И все это месиво воды, грязи и бетона неслось вниз, на равнину, где тускло светилась редкими огоньками спящая большая станица. Эшонкул вспомнил название, заезжал туда как-то – Обильная. Хорошее название, богатая станица. Была.
Глава 2. Что знает мама
В ту же пору, далеко-далеко от горы, на вершине которой приходили в себя два мокрых строителя, в большом спящем городе под названием Переречинск, раскинувшемся на берегу большой дремлющей реки, все было иначе. Почти что благостно. Ни грома, ни молний, ни прочих катаклизмов. Короткая теплая июньская ночь клонилась к утру, которое обещало быть солнечным и радостным. В предвкушении его город спал особенно крепко. За исключением тех, кому положено бодрствовать по службе, или другой работе. К числу последних, очевидно, следовало причислить и двух человек, сидевших в большой темной машине, припарковавшейся в переулке недалеко от центра. Мужчина и женщина. Лиц в темноте салона разглядеть решительно невозможно. Но и их разговор подходил к концу.

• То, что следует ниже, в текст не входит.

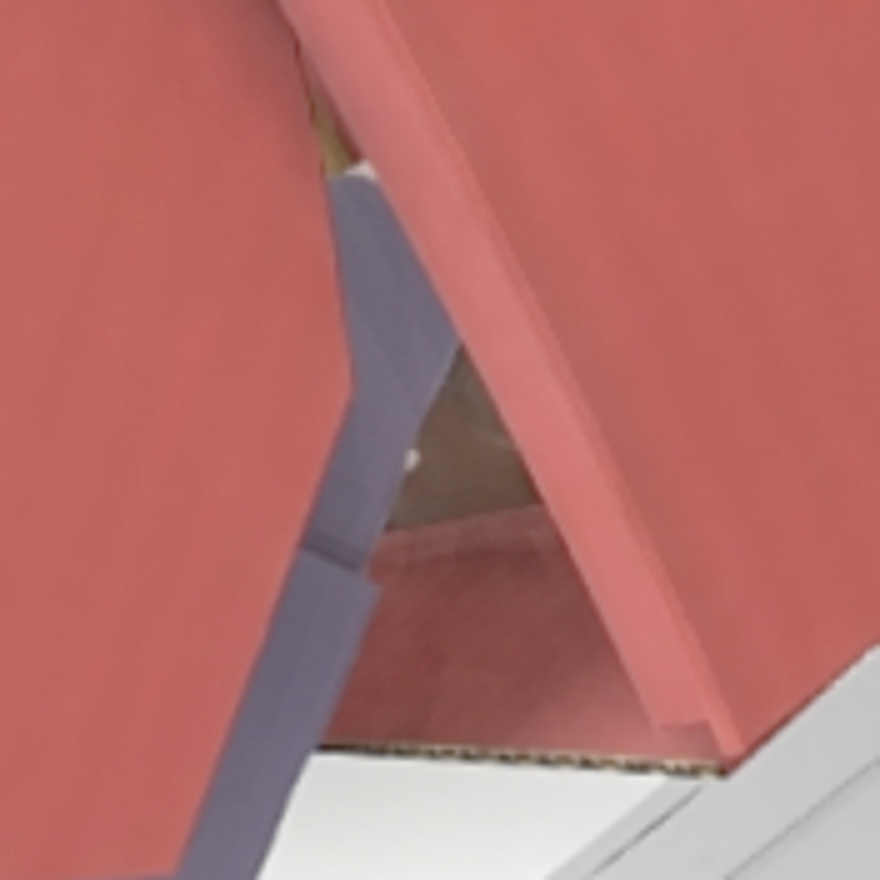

– Могут возникнуть проблемы,– объявила спутнику женщина.
– Какого рода?
– Он следит за мной.
– Да, было бы некстати. Но не переживай, я обо всем позабочусь.
Женщина молча кивнула, вышла из машины, которая тут же плавно тронулась с места.

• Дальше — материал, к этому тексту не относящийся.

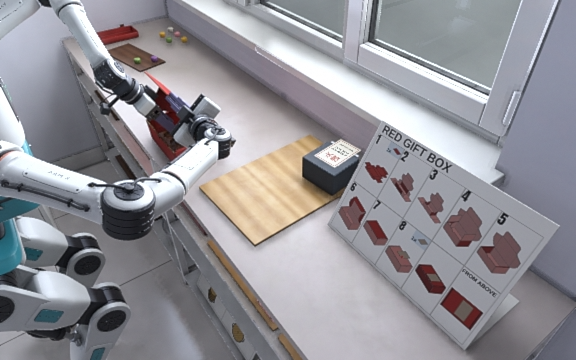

И настало утро. Первый яркий солнечный луч попал в зеркало набиравшего ход авто, отскочил от него и ударил по окну квартиры на пятом этаже двенадцатиэтажки, сложенной из кирпича кремового цвета. Два последних десятилетия существования СССР этот кирпич был знаковым. Во всех крупных и не очень городах огромной страны. Все знали, что за стенами из такого кирпича живет начальство. Сейчас оно живет в других домах.
За прошедшую с тех пор четверть века, разумеется, изменилось практически все. Не обошли перемены и квартиру на пятом этаже. Солнечный зайчик, влетев в комнату, уперся в потускневшие, кое-где покоробившиеся обои, и замер. Но солнце вставало, и комната постепенно наполнялась светом, выхватывая из уходящего полусумрака скудную мебель – сервант с горкой, которые уже давно вышли из моды, но еще не заслужили права называться антиквариатом, потрескавшийся и потемневший дубовый паркет с намертво въевшейся в него пылью, широкую деревянную кровать некогда славной рижской марки. И, наконец, свернувшегося на этой кровати в самом сладком утреннем сне молодого человека по имени Игорь Плахин.
Солнце плеснуло Плахину в лицо, и он проснулся.
Радостным его пробуждение назвать было сложно. Хотя, казалось бы, что в такой, весело начинающийся день, могло угнетать высокого, хорошо сложенного двадцатисемилетнего светловолосого парня? К тому же – спортивного, на что указал очередной солнечный луч, пробравшийся в угол комнаты, в котором были свалены в кучу, хоть и не самых последних моделей, но весьма добротных марок теннисные ракетки, кроссовки, гантели, баскетбольный мяч.